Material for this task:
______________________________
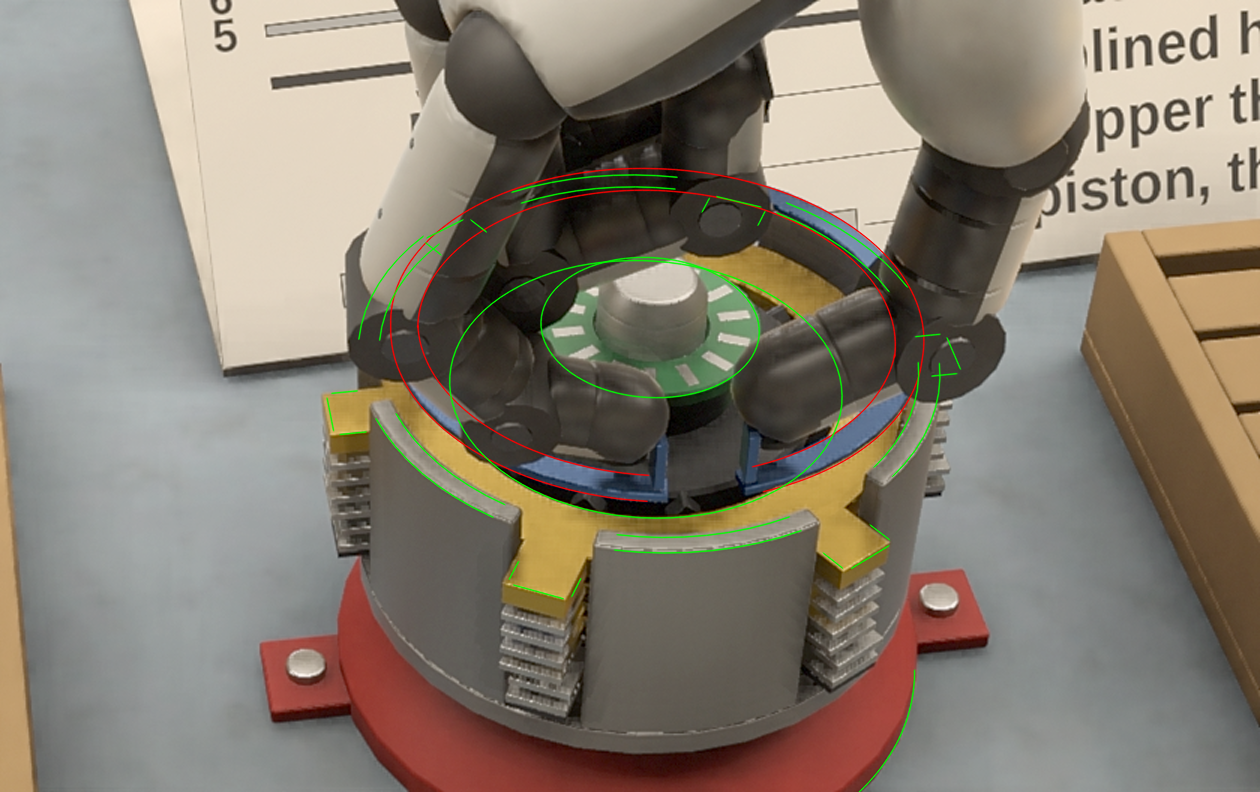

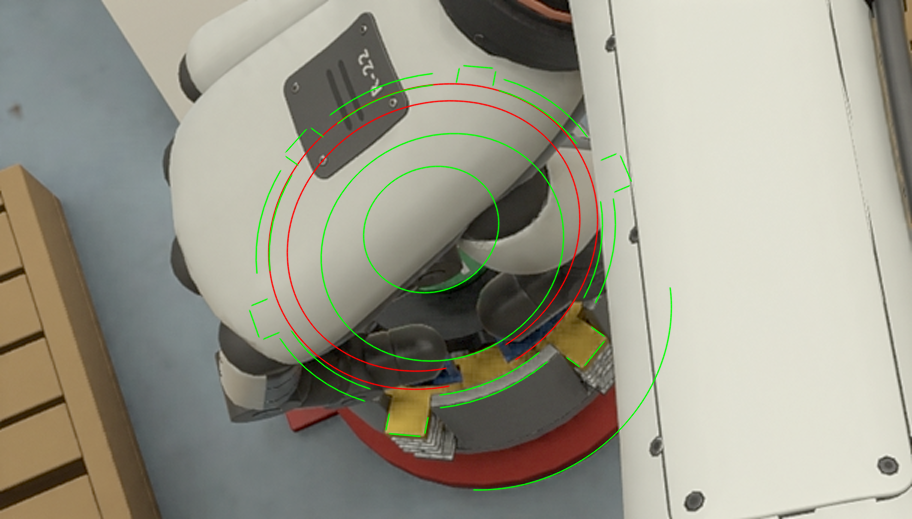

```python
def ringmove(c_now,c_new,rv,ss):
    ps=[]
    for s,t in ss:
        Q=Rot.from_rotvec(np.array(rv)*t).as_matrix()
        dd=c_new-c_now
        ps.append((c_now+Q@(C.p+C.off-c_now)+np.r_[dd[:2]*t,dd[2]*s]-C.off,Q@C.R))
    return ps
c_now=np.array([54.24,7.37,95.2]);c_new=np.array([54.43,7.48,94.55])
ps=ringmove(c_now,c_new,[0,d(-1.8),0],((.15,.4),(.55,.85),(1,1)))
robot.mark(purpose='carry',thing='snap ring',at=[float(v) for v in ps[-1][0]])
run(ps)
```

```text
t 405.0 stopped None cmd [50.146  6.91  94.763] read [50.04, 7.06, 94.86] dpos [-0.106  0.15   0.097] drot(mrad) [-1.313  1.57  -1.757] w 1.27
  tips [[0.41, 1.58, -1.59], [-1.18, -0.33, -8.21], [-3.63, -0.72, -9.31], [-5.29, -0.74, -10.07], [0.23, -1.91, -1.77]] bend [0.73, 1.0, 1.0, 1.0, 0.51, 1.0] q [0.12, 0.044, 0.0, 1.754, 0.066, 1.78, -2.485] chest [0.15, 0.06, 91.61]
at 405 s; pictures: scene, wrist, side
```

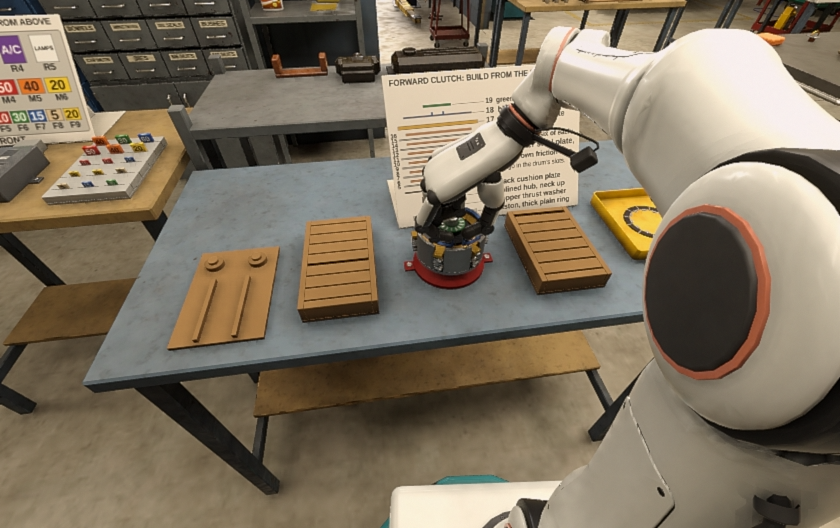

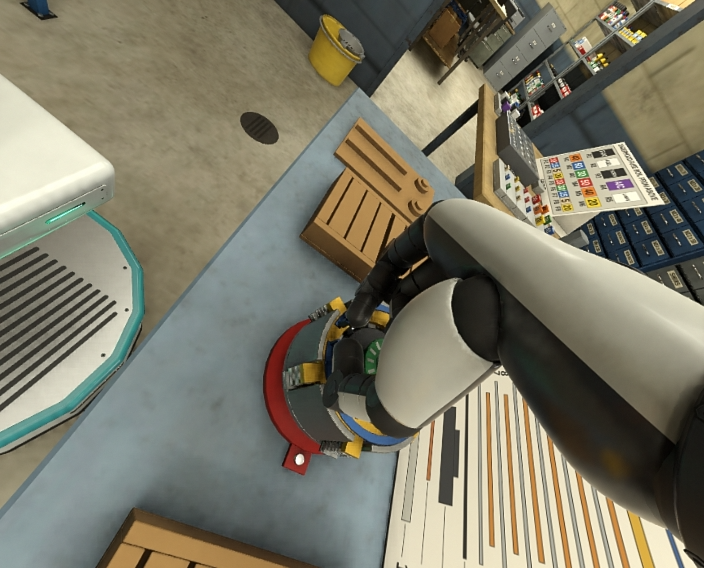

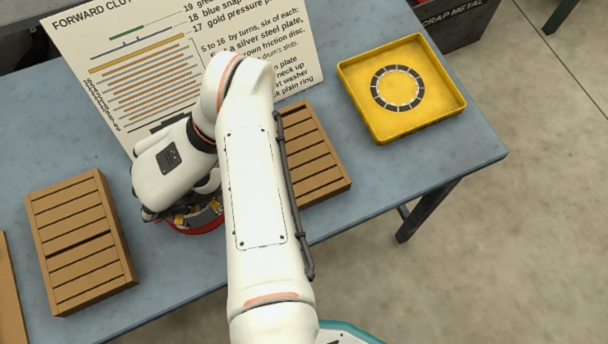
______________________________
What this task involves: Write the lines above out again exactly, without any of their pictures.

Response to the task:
```python
def ringmove(c_now,c_new,rv,ss):
    ps=[]
    for s,t in ss:
        Q=Rot.from_rotvec(np.array(rv)*t).as_matrix()
        dd=c_new-c_now
        ps.append((c_now+Q@(C.p+C.off-c_now)+np.r_[dd[:2]*t,dd[2]*s]-C.off,Q@C.R))
    return ps
c_now=np.array([54.24,7.37,95.2]);c_new=np.array([54.43,7.48,94.55])
ps=ringmove(c_now,c_new,[0,d(-1.8),0],((.15,.4),(.55,.85),(1,1)))
robot.mark(purpose='carry',thing='snap ring',at=[float(v) for v in ps[-1][0]])
run(ps)
```

```text
t 405.0 stopped None cmd [50.146  6.91  94.763] read [50.04, 7.06, 94.86] dpos [-0.106  0.15   0.097] drot(mrad) [-1.313  1.57  -1.757] w 1.27
  tips [[0.41, 1.58, -1.59], [-1.18, -0.33, -8.21], [-3.63, -0.72, -9.31], [-5.29, -0.74, -10.07], [0.23, -1.91, -1.77]] bend [0.73, 1.0, 1.0, 1.0, 0.51, 1.0] q [0.12, 0.044, 0.0, 1.754, 0.066, 1.78, -2.485] chest [0.15, 0.06, 91.61]
at 405 s; pictures: scene, wrist, side
```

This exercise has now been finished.